Riefenstahl - Reform Magazine
Directed by Andres Veiel
Certificate 15
115 minutes
Released 9 May
There is something deeply depressing about the fact that one of the most talented female film directors who ever lived is also without a doubt also one of the most troubling. Leni Riefenstahl (1902-2003) is best known today for the documentaries Triumph of the Will (1935) and Olympia (1938), the first a record of the Nazi Party’s Nuremberg Rally, the second of the 1936 Olympics in Berlin. Both eulogise large scale spectacle, with Olympia in particular celebrating the human body as it undergoes the rigour of sports disciplines. Both celebrate victory, superiority, dominance.
Riefenstahl lived to the ripe old age of 101, claiming over the years that she was an artist who happened to fall in with the Third Reich by dint of birthplace and time; she didn’t really understand what that regime was doing and simply got on with making the films that she made under their patronage.
There have been documentaries about her before, yet what makes this one different is that following the death of her partner Horst Kettner in 2016, Riefenstahl’s personal archive, some 700 boxes, was transferred to the Prussian Cultural Heritage Foundation in Berlin. The producer and former journalist Sandra Maischberger was given access to the archive.
Maischberger had conducted the last interview with Riefenstahl before her death, and was left with the impression of a performer promoting an image of herself she had come to believe. Maischberger became obsessed with the idea that the 700 boxes might tell a very different story, and reveal the real artist and her complicity with the Nazis.
The director Andres Veiel, who previously made the artist documentary Beuys (2017), here confirms his reputation for intensive research and effectively marshalling teams of editors to get to grips with personal archives and those who put them together.
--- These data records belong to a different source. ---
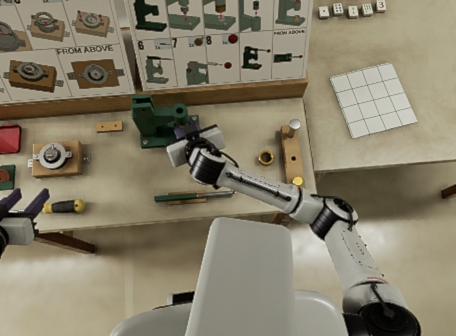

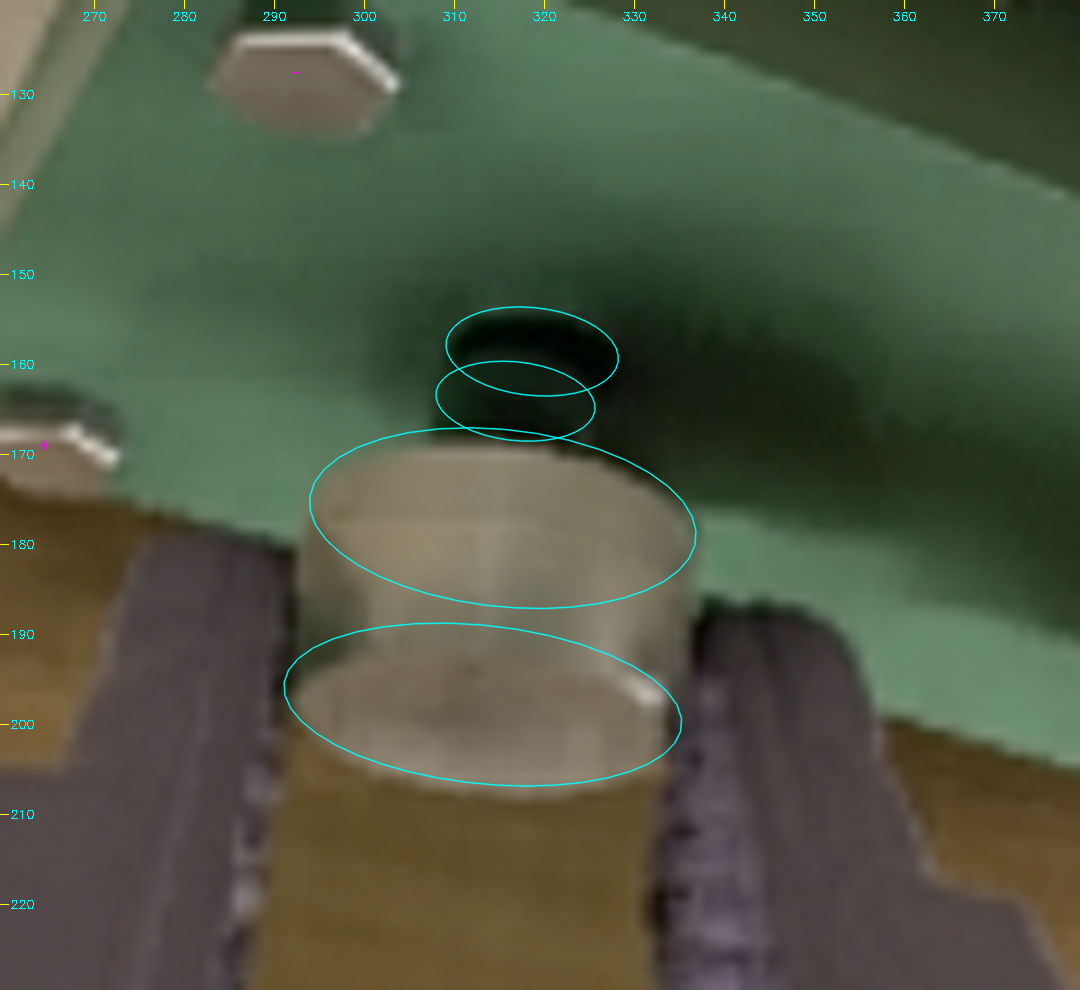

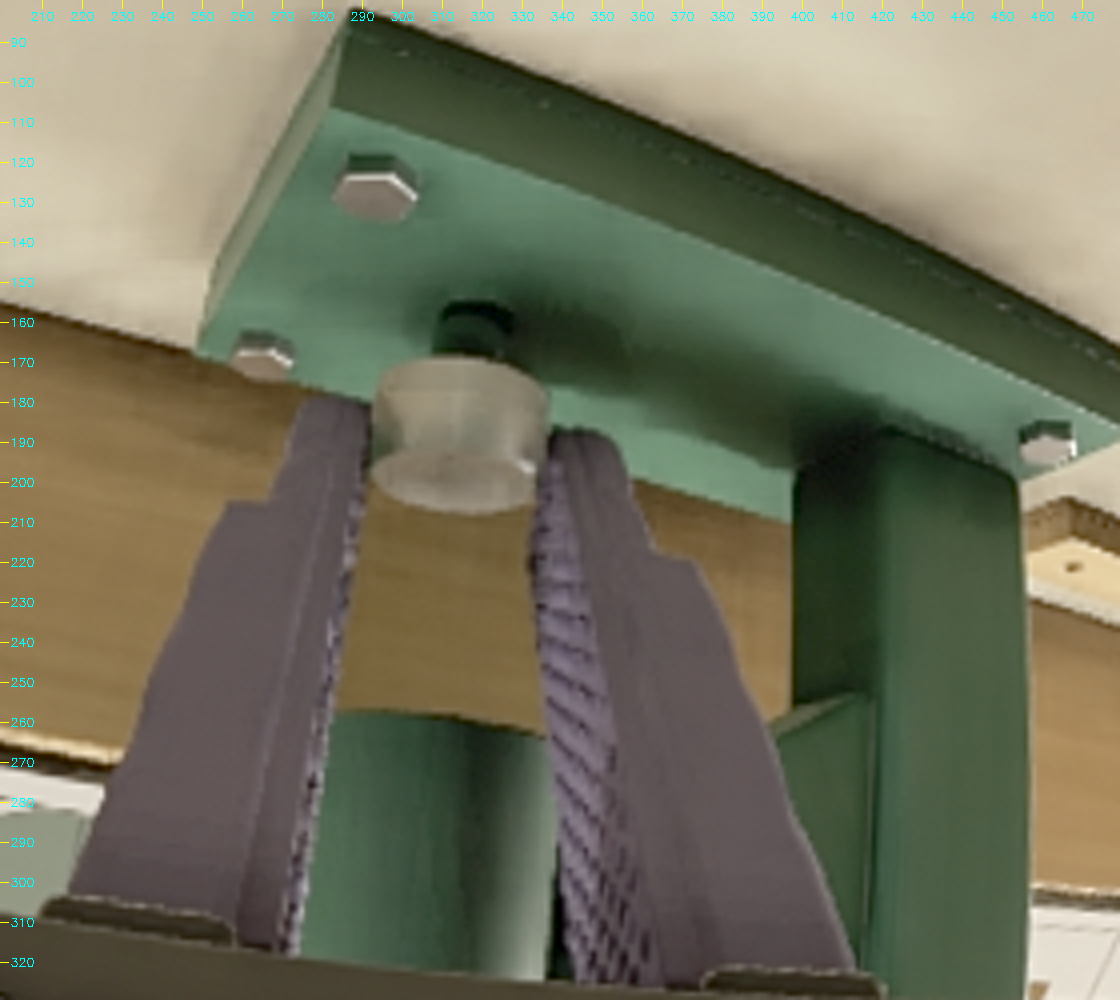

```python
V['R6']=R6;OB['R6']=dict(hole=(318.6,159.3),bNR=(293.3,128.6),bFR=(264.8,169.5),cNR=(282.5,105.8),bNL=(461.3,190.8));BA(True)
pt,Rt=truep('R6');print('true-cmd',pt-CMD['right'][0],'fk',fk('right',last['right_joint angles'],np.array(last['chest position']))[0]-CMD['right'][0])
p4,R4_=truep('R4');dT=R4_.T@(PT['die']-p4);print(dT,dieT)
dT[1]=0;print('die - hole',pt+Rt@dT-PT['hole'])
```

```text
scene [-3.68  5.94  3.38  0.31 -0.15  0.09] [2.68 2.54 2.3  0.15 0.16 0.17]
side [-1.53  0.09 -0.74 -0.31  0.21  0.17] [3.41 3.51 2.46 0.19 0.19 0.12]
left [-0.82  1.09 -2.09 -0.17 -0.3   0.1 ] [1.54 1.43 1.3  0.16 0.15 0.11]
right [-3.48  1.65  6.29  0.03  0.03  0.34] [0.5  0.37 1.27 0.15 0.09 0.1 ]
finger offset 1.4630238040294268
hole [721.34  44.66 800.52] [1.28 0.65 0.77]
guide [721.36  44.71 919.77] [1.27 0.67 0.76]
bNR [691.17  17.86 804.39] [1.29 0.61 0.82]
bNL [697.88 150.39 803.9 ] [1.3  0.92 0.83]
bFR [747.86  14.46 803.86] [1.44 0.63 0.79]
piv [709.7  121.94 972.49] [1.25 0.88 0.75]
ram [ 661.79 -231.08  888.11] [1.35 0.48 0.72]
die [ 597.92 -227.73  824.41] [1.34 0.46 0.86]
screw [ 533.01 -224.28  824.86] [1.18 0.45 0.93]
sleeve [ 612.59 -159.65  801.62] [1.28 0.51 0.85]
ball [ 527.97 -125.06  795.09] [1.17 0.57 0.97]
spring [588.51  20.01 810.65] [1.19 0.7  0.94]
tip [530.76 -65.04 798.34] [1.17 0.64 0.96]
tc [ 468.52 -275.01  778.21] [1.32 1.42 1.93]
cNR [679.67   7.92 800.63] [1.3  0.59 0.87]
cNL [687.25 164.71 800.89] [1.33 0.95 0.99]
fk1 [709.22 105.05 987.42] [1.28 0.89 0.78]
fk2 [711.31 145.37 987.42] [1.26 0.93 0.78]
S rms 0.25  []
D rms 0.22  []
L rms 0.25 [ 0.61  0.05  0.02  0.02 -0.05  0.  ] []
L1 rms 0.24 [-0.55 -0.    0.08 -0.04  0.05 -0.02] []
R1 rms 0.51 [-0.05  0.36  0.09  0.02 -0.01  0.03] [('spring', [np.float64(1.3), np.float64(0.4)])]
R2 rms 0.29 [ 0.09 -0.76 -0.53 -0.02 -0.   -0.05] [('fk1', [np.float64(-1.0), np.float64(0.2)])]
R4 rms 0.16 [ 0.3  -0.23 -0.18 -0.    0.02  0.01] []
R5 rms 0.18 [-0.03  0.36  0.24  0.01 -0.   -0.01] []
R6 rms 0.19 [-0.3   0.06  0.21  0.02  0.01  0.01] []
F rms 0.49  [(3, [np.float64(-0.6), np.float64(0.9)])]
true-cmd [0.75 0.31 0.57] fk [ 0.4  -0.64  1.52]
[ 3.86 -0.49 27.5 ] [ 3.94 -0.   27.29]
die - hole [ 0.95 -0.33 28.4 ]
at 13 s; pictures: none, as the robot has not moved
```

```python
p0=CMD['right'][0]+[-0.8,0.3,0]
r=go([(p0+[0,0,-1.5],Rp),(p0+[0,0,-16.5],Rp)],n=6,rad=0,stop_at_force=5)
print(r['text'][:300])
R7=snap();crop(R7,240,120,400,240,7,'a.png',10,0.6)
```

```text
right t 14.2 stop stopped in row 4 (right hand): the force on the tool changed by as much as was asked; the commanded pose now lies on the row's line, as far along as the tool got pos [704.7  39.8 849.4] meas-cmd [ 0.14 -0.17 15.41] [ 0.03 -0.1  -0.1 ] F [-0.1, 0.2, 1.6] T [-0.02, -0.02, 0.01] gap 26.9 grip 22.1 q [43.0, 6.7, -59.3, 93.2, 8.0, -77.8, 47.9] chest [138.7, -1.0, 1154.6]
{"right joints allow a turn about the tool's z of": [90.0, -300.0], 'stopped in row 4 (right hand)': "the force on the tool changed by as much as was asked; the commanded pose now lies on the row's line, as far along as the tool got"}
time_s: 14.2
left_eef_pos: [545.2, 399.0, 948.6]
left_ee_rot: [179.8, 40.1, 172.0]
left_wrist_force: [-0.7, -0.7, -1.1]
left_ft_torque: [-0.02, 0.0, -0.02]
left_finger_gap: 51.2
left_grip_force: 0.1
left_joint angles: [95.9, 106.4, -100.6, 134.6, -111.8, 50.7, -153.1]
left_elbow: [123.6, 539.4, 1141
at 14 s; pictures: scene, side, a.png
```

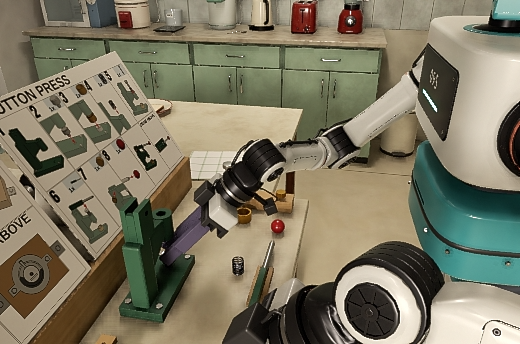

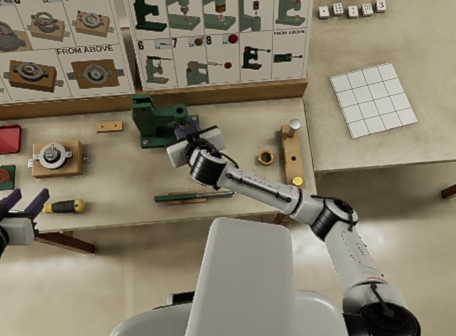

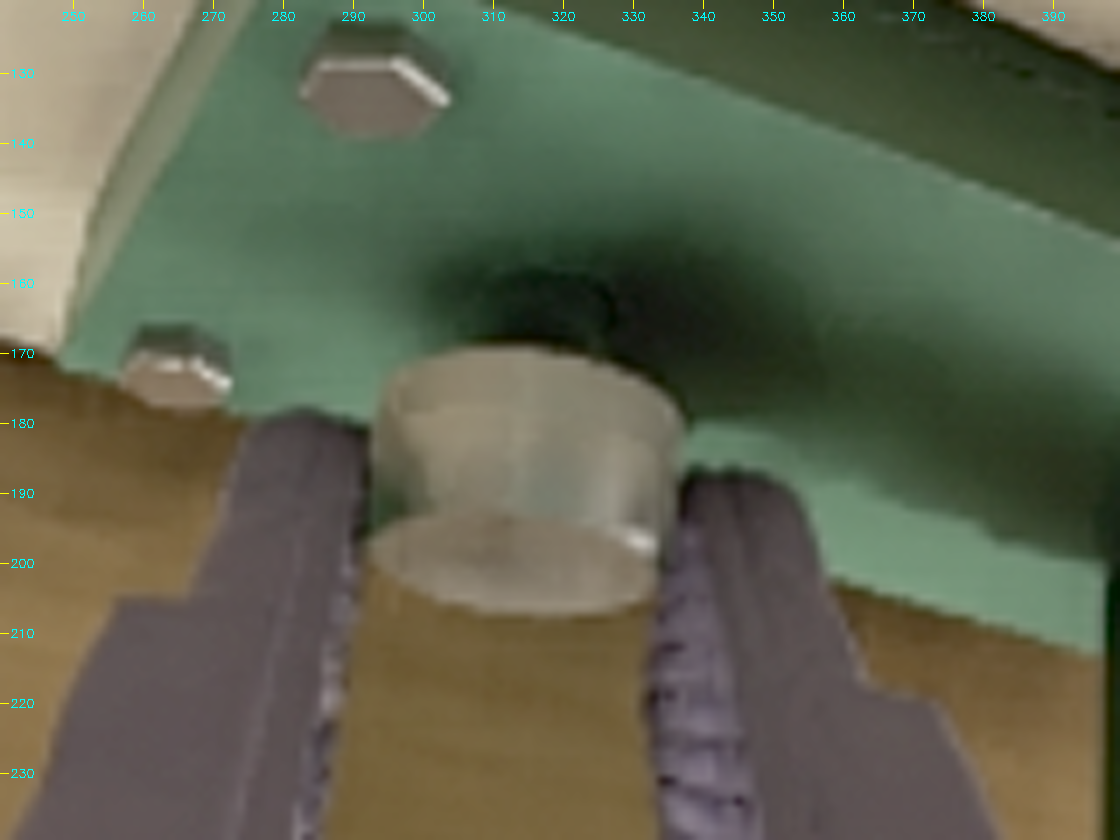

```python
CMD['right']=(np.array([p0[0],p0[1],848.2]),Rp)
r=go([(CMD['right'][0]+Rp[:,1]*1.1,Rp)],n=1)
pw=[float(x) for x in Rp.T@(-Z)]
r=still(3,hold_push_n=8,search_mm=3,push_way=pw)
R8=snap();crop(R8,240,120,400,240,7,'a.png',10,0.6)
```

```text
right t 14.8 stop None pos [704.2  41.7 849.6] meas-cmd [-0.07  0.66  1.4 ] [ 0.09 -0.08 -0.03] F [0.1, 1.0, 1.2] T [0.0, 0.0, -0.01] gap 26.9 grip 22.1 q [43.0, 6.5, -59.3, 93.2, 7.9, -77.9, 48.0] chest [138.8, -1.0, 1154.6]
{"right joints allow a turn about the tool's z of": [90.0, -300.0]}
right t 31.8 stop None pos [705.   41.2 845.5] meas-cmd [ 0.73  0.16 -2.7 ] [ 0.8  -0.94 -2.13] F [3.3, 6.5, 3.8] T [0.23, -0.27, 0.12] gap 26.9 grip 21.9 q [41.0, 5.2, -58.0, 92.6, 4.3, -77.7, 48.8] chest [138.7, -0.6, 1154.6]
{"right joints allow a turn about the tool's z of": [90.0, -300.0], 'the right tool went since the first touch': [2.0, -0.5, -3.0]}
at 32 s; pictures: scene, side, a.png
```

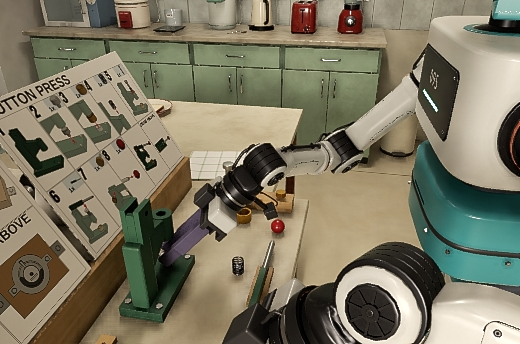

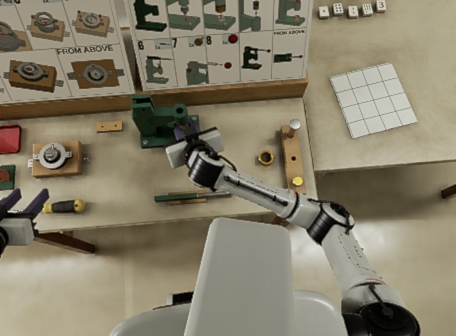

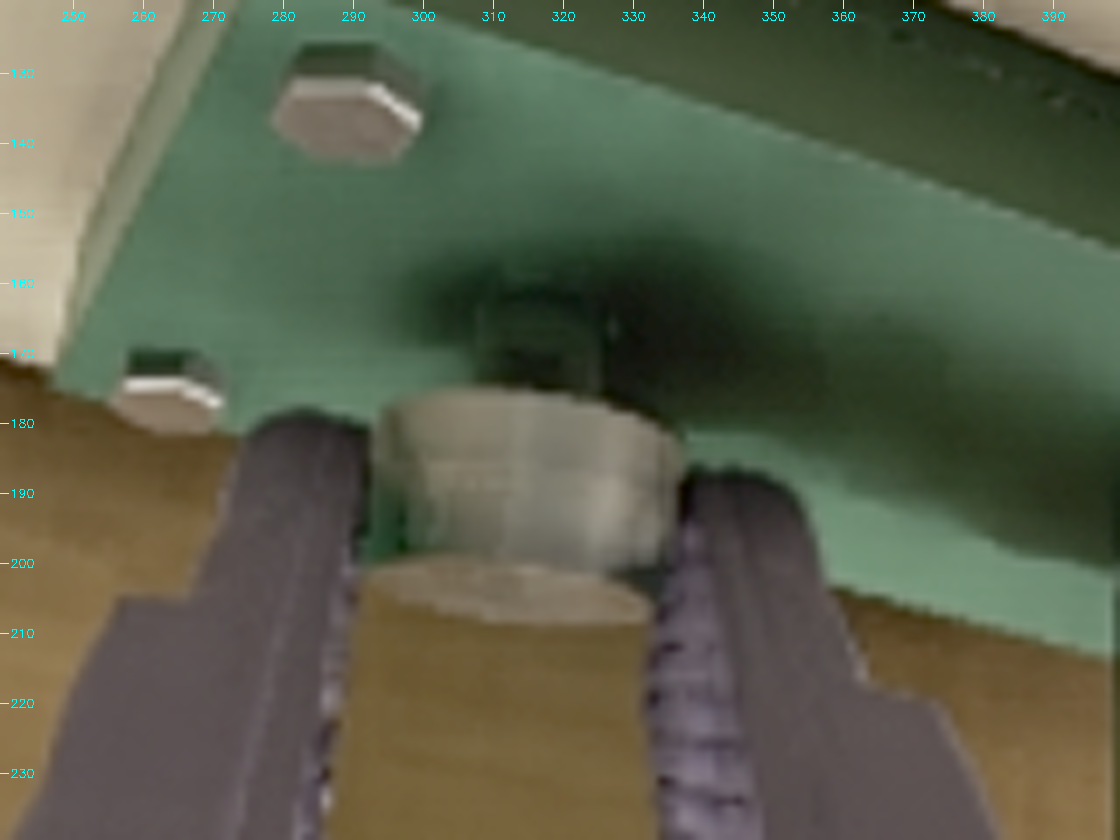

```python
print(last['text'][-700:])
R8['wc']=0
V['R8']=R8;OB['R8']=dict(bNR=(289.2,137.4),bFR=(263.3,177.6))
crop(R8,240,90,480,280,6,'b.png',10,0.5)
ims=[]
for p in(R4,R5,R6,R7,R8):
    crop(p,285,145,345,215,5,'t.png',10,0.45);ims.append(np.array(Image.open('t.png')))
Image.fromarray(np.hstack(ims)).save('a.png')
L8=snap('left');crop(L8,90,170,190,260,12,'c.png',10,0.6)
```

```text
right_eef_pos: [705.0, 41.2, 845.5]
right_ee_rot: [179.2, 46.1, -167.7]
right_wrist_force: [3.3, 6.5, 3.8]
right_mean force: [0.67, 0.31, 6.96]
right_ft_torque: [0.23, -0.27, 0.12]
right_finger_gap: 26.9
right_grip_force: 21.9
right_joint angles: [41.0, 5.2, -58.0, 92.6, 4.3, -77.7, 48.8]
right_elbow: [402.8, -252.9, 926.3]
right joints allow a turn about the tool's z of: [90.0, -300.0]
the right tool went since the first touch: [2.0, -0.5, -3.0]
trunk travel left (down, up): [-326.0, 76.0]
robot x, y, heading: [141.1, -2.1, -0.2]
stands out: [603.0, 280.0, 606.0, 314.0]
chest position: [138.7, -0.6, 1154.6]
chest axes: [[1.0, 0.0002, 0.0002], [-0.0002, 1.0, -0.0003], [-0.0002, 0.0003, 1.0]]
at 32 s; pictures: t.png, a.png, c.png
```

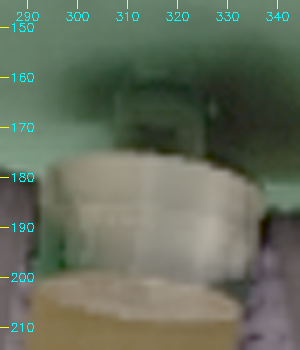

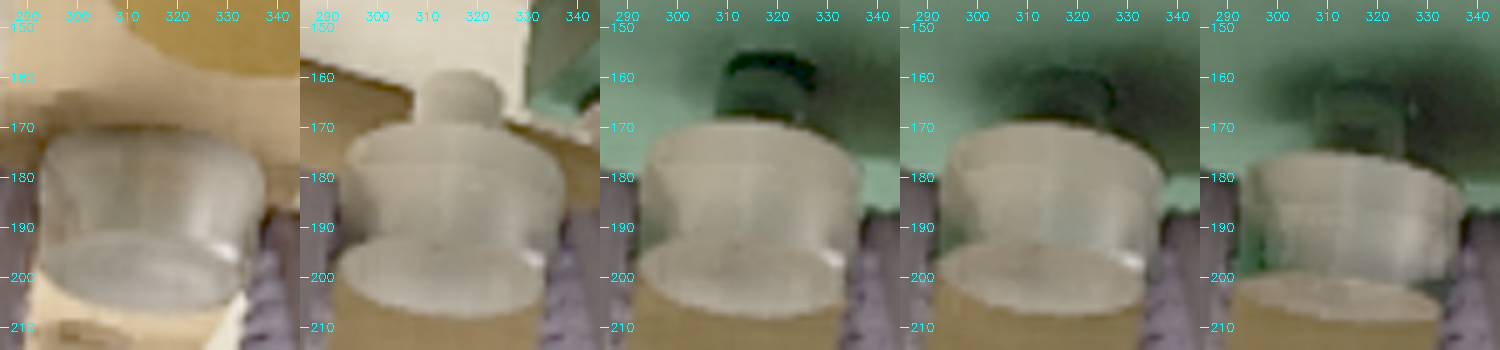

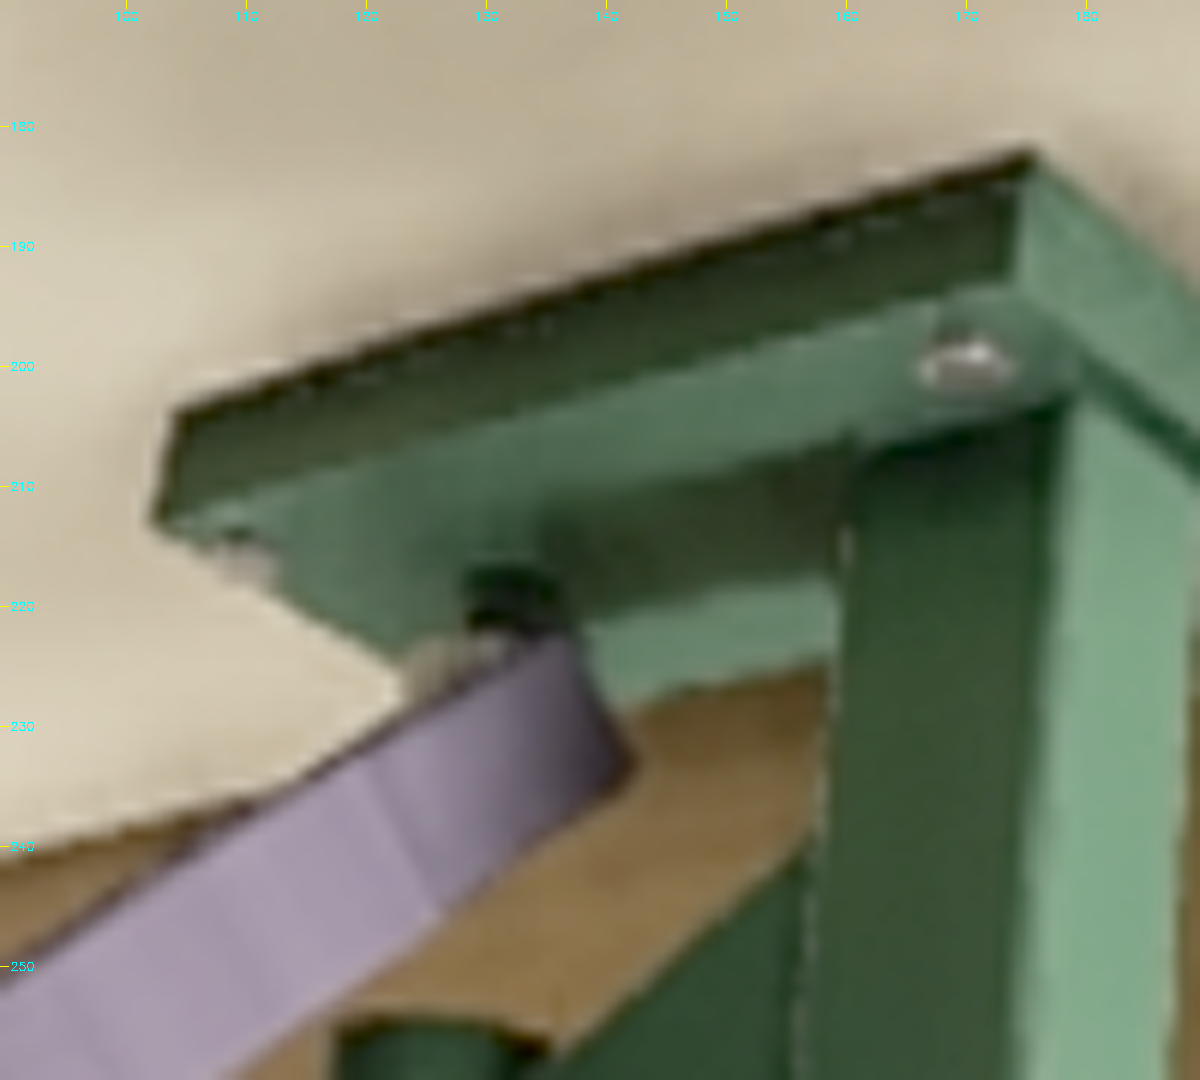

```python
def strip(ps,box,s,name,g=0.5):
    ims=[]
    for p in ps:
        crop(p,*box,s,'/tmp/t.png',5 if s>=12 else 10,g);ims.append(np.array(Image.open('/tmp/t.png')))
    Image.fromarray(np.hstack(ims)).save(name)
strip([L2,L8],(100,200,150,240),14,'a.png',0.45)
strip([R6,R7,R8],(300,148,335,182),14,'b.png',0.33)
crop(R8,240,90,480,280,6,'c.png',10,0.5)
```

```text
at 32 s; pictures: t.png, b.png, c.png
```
‘Fake news’ is prevalent today and we need to identify it and point it out, as and when it frequently occurs. Fascism is on the rise in various territories worldwide. Leni Riefenstahl can be seen as an early practitioner and manipulator of such ideas. This challenging documentary is a helpful guide, its lessons from the last century providing tools to deal with equally troublesome, present day figures on the far right and the damaging myths that they peddle.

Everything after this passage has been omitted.